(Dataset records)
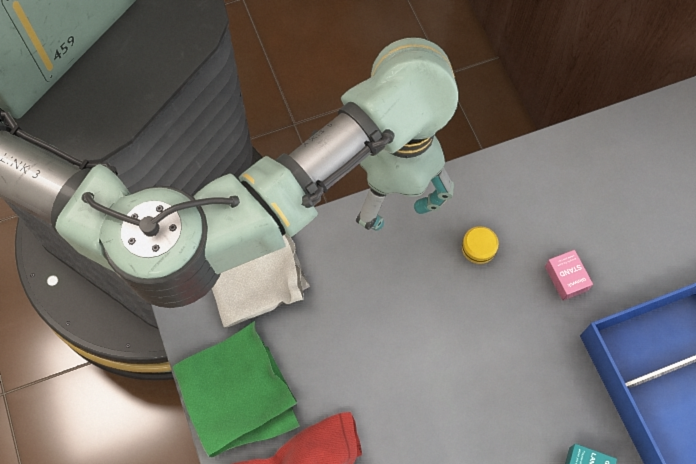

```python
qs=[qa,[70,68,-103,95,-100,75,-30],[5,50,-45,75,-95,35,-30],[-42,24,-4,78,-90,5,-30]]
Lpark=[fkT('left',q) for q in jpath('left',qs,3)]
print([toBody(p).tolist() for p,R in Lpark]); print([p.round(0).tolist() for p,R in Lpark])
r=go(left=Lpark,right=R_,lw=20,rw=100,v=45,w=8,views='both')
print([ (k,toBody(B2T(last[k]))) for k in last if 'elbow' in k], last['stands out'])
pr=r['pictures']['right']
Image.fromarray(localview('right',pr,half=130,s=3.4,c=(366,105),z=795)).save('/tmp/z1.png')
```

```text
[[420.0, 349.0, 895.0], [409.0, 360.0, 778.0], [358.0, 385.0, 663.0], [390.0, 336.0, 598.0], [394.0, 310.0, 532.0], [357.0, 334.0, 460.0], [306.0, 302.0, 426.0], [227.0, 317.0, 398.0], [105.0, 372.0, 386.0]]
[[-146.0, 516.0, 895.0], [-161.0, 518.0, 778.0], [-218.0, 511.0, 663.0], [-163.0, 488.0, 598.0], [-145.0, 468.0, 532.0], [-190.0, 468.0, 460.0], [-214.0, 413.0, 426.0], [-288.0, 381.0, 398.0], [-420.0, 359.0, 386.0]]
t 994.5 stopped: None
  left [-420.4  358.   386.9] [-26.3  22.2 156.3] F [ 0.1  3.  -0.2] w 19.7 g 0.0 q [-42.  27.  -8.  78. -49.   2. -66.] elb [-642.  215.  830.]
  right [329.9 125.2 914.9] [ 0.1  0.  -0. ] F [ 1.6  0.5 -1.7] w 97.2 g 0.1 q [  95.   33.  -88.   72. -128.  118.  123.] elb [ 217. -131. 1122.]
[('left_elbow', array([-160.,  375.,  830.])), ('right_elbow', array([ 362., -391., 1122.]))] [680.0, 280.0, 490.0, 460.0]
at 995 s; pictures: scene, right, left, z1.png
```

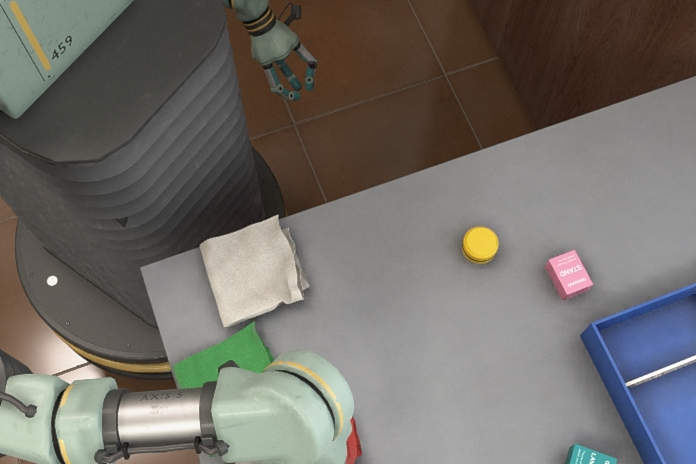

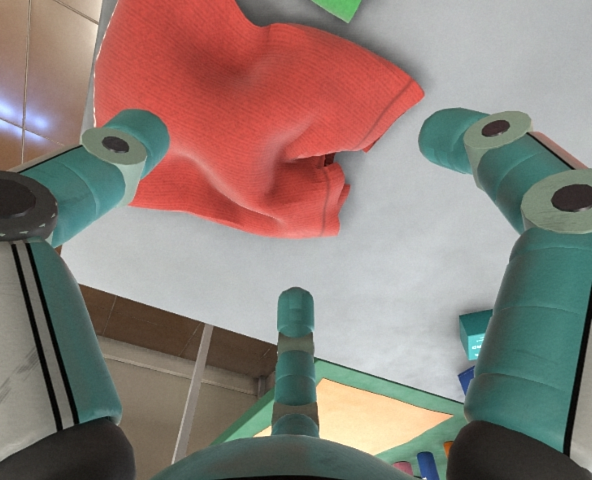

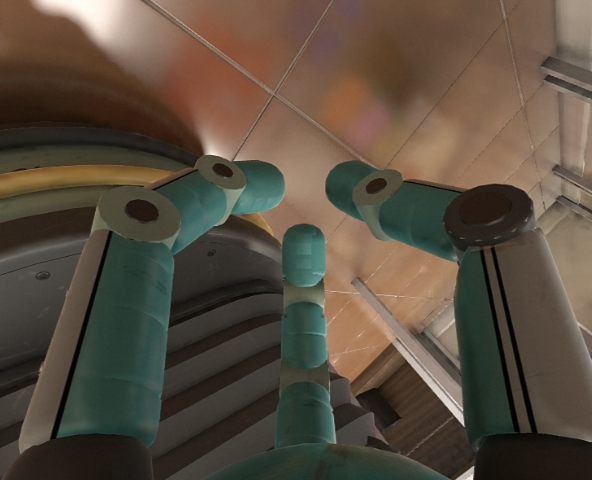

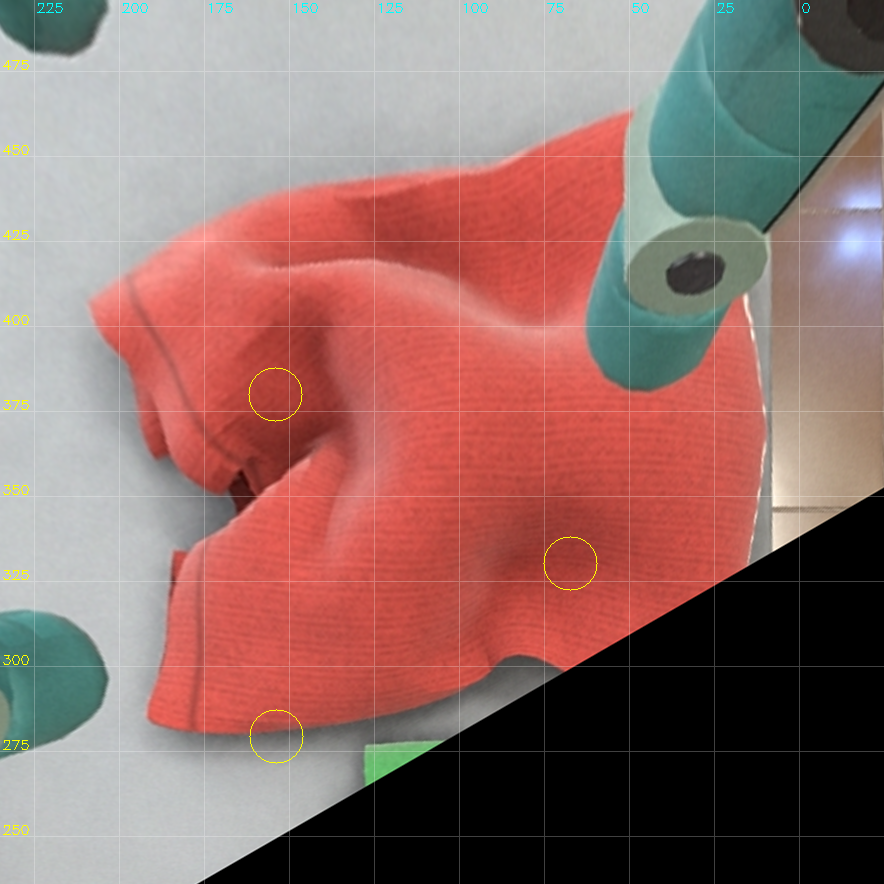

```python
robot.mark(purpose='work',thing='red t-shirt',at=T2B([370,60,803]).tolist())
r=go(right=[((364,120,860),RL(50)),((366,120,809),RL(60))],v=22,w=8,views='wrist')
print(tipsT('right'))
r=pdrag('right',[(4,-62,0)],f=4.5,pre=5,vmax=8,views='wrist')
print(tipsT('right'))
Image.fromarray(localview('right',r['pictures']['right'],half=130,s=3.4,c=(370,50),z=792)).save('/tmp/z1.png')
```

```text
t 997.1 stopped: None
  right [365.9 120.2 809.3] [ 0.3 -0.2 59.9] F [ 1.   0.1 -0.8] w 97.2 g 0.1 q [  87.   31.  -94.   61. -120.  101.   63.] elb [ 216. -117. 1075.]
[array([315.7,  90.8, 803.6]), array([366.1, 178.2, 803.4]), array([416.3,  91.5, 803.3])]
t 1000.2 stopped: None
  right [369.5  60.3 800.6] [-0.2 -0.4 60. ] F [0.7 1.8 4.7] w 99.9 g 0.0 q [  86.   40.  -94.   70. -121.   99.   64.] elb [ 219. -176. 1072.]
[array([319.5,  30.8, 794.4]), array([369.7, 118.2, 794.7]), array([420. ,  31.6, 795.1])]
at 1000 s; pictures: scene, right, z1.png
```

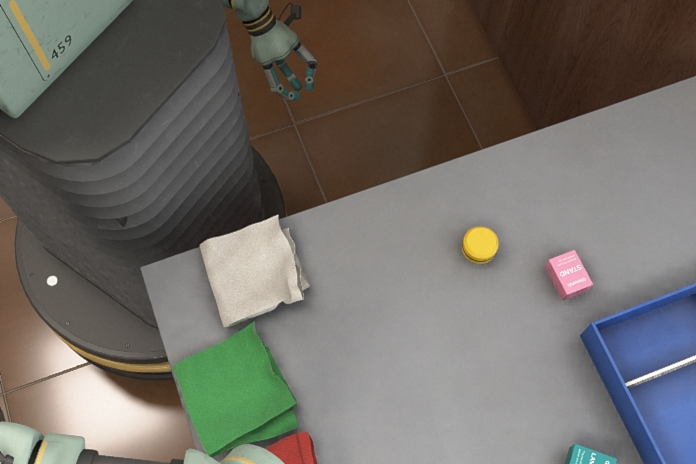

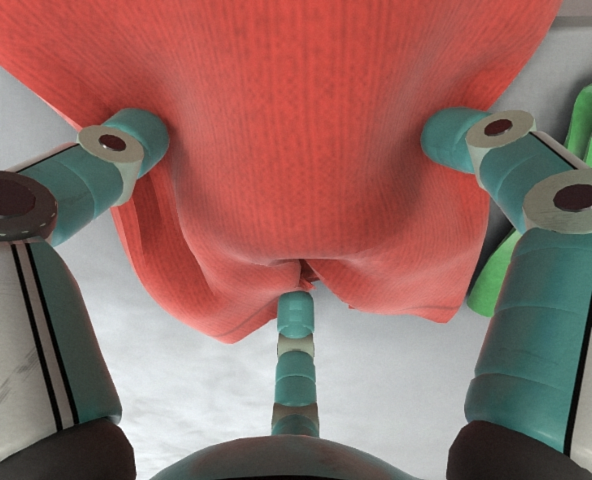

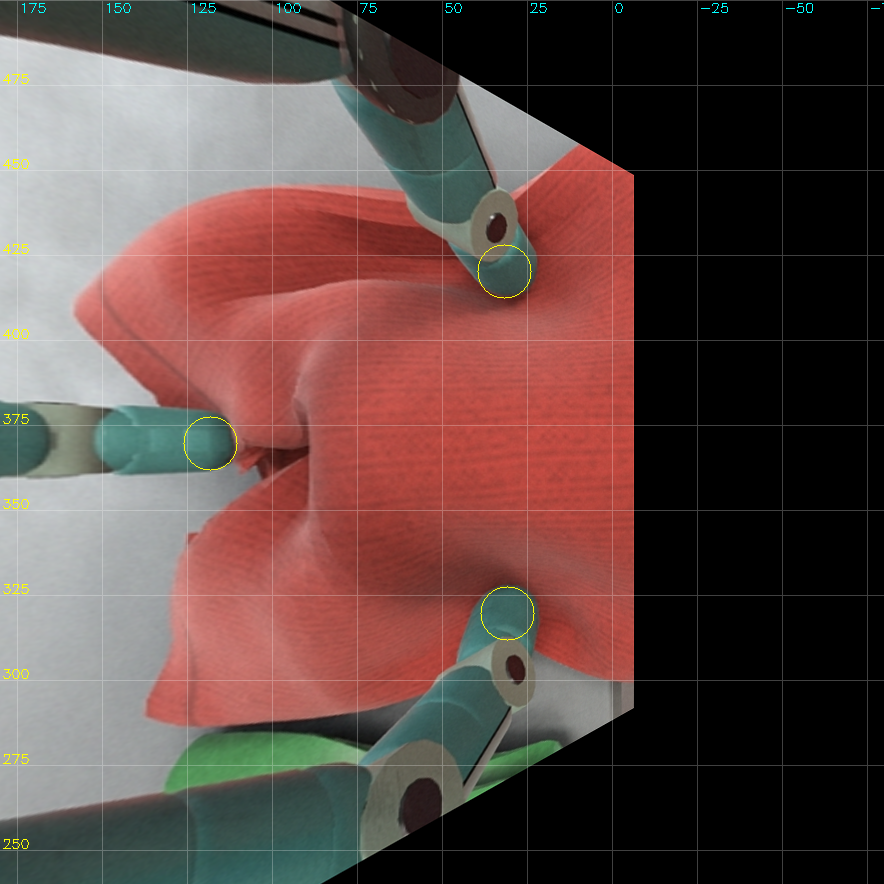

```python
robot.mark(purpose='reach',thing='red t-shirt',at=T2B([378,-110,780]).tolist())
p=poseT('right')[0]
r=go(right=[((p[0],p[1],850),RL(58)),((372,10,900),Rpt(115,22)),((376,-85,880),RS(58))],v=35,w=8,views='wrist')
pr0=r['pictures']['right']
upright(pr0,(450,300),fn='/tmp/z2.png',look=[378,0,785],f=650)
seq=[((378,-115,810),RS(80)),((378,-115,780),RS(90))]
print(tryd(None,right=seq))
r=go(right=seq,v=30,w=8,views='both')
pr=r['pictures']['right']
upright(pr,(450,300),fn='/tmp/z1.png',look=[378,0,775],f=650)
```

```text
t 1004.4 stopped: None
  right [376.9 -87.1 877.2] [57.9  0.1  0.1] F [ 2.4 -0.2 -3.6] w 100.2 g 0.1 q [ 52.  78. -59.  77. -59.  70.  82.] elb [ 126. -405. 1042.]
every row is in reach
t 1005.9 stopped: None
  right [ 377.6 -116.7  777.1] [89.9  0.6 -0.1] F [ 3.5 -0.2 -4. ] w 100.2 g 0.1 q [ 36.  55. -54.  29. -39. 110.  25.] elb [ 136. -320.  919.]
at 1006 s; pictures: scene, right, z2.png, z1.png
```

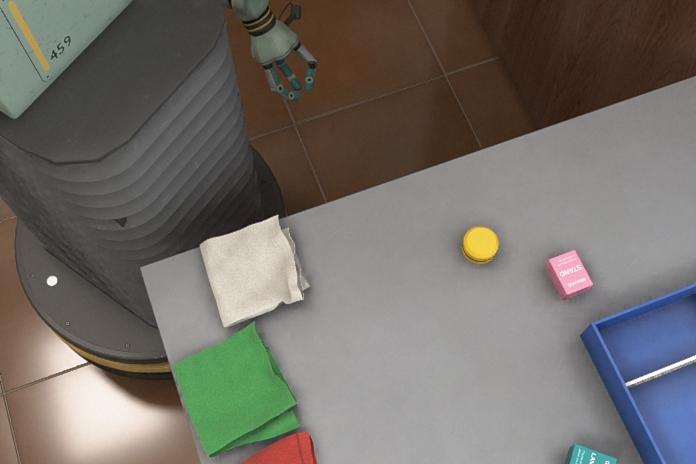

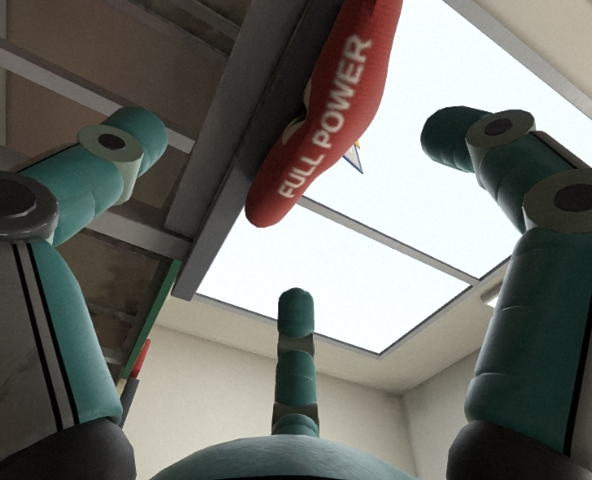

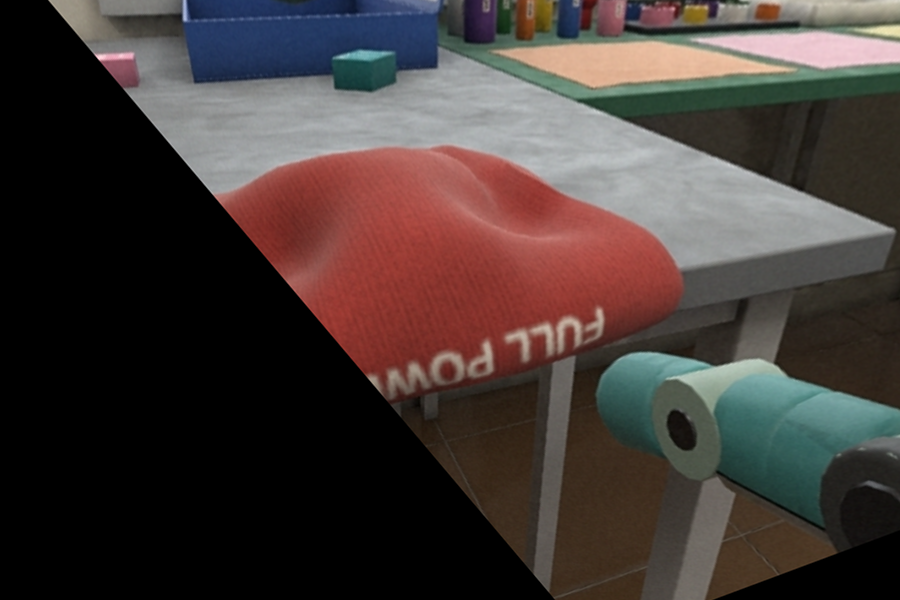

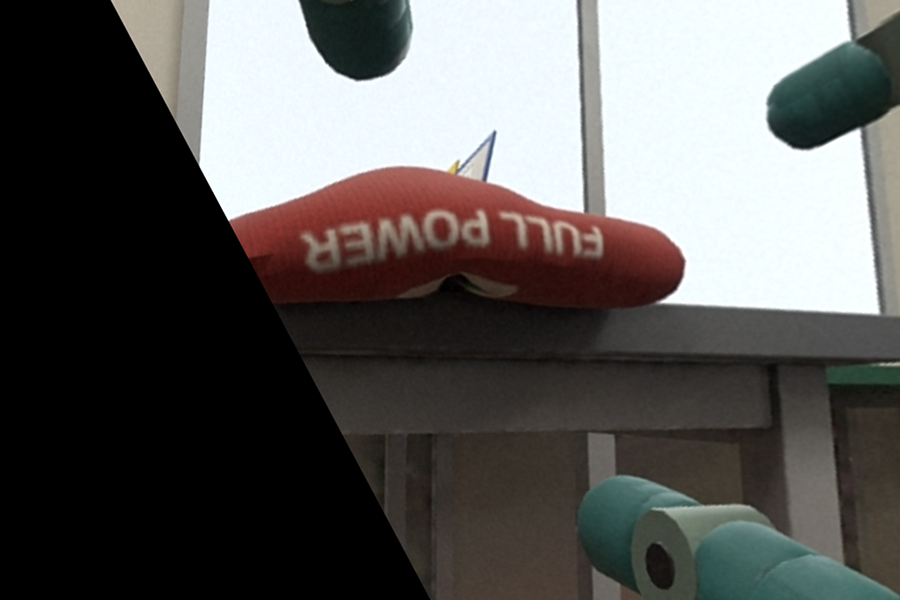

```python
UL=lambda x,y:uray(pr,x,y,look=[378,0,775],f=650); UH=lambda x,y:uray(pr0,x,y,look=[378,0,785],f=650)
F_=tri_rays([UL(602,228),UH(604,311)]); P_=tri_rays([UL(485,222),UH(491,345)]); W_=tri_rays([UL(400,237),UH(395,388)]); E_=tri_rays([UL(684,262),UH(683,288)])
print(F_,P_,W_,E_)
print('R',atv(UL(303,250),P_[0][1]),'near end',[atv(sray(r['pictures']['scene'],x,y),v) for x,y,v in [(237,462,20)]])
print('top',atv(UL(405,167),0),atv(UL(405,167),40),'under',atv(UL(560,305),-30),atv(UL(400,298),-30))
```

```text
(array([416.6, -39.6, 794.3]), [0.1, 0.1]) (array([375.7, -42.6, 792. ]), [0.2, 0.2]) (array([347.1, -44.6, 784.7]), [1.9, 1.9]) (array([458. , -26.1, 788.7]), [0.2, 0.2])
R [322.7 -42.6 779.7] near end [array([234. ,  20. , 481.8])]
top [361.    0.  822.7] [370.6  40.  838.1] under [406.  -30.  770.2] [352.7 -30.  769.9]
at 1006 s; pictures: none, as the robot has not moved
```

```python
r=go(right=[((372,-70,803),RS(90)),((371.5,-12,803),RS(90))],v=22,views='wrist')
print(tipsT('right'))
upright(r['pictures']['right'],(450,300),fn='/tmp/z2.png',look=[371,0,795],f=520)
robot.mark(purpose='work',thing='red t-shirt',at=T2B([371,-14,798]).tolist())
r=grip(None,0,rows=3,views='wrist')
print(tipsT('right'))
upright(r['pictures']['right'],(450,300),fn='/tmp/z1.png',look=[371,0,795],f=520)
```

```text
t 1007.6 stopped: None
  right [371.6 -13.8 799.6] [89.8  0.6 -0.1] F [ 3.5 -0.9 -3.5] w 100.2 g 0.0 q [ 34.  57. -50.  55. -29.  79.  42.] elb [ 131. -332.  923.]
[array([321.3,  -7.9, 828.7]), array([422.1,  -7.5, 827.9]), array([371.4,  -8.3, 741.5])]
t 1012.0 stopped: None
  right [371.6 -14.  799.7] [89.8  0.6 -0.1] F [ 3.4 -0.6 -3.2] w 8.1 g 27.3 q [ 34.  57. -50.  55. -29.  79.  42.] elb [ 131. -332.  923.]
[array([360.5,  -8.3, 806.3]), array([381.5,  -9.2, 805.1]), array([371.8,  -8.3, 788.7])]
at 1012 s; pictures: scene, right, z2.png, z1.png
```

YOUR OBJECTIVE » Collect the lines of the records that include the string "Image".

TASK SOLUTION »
Image.fromarray(localview('right',pr,half=130,s=3.4,c=(366,105),z=795)).save('/tmp/z1.png')
Image.fromarray(localview('right',r['pictures']['right'],half=130,s=3.4,c=(370,50),z=792)).save('/tmp/z1.png')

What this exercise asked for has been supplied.